What’s in a name, you ask? Well, you’d know if your parents named you Lucifer! So, let’s not argue and reach to the conclusion that names of people and bottles of perfumes make a world of difference! Donna Karan’s batman perfume bottle could only catch the fancy of Batman, too bad he doesn’t exist! Michael Jackson’s hologram bottle did not even make it to the stores and Valentino’s Rock ‘n Rose Couture bottle was anything but haute!

The Prodigy Elixir looks like it was sent straight from out there signed, Love, ET! The Revlon fragrance was such a put-off with its fur that even PETA did not make a deal, they knew no one would buy this anyway and the Betsey Johnson scent was made straight out of some broken chandelier dyed in pink.

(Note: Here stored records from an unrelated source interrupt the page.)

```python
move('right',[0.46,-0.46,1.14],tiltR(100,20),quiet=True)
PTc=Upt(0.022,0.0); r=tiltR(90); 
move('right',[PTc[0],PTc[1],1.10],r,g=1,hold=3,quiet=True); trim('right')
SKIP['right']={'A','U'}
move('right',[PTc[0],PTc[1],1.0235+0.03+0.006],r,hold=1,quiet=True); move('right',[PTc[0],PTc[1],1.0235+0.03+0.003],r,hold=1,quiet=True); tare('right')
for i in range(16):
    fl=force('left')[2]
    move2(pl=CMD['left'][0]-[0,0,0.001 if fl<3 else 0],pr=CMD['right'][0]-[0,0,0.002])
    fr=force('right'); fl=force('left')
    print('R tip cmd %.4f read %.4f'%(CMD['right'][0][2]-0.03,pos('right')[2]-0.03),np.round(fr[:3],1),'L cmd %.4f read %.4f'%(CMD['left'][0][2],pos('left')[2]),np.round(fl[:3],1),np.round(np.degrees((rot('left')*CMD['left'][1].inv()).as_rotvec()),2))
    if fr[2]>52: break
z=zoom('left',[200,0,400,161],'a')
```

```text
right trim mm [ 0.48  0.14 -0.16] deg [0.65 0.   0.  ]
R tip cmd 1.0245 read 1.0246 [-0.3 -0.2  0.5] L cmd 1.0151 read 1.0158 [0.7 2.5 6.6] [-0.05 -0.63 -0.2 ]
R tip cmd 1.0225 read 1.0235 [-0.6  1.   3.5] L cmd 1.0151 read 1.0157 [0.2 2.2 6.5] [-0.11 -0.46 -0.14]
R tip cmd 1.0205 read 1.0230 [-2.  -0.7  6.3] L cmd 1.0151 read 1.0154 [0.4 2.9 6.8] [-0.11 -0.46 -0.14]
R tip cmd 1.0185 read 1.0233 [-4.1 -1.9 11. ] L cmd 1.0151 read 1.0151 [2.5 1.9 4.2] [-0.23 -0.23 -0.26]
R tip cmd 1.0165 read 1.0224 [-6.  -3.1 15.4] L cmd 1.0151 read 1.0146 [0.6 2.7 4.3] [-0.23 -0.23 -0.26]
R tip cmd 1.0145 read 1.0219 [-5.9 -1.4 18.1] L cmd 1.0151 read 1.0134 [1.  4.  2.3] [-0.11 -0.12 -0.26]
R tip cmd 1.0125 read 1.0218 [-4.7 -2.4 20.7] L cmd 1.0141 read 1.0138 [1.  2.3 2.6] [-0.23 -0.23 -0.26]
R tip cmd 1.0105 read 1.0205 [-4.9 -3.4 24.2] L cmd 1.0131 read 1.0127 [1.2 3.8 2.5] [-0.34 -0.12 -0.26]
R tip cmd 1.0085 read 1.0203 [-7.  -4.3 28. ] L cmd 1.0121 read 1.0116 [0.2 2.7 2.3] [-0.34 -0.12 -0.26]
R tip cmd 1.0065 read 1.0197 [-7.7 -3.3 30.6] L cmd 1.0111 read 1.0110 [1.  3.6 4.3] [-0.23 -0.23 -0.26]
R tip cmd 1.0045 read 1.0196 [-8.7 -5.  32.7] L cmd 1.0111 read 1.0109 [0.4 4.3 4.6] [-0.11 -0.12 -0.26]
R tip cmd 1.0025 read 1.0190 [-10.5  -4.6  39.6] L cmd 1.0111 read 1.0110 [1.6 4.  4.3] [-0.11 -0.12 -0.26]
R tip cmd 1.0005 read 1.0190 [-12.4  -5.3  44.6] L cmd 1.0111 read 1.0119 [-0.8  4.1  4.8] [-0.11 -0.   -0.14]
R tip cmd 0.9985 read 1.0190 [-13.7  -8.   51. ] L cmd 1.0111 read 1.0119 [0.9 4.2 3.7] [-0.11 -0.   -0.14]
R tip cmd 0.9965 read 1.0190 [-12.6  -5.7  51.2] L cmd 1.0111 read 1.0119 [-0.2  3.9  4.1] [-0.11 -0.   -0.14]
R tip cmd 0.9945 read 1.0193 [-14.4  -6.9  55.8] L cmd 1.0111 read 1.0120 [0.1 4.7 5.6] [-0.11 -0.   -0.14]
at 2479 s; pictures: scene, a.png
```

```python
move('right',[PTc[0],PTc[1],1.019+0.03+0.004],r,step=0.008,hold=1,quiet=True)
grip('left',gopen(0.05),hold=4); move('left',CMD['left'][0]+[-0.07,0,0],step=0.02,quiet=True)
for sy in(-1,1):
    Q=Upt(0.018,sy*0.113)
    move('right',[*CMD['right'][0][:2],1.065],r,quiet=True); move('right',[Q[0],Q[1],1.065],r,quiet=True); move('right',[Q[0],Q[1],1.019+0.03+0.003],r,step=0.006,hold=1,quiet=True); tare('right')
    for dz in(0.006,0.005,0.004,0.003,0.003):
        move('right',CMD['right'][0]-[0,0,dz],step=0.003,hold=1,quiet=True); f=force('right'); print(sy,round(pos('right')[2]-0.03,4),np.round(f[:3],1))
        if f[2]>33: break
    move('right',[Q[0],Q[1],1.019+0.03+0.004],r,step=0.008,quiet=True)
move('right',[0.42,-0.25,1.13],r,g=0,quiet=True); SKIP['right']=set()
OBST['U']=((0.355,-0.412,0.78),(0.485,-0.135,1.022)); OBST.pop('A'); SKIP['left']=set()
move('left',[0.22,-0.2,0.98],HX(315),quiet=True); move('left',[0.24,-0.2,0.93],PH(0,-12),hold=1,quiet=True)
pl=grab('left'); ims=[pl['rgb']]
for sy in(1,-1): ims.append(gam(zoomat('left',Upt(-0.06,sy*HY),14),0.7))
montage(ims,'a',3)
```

Alexander McQueen’s lack of creativity was named as a ‘royal dissapointment’ while Naomi Campbell took care of her failure when she attached a pom pom around her spritz making it a cat perfume! But the best one is the $300 bottle from Missoni Acqua who has just put a perfume knob on top of an unfinished dwarf pillow!
It might be mean to write these off because of their design but the importance of first impression can hardly be exaggerated, a person would not like to flaunt these on the dressers and if they do, well there won’t be many like him!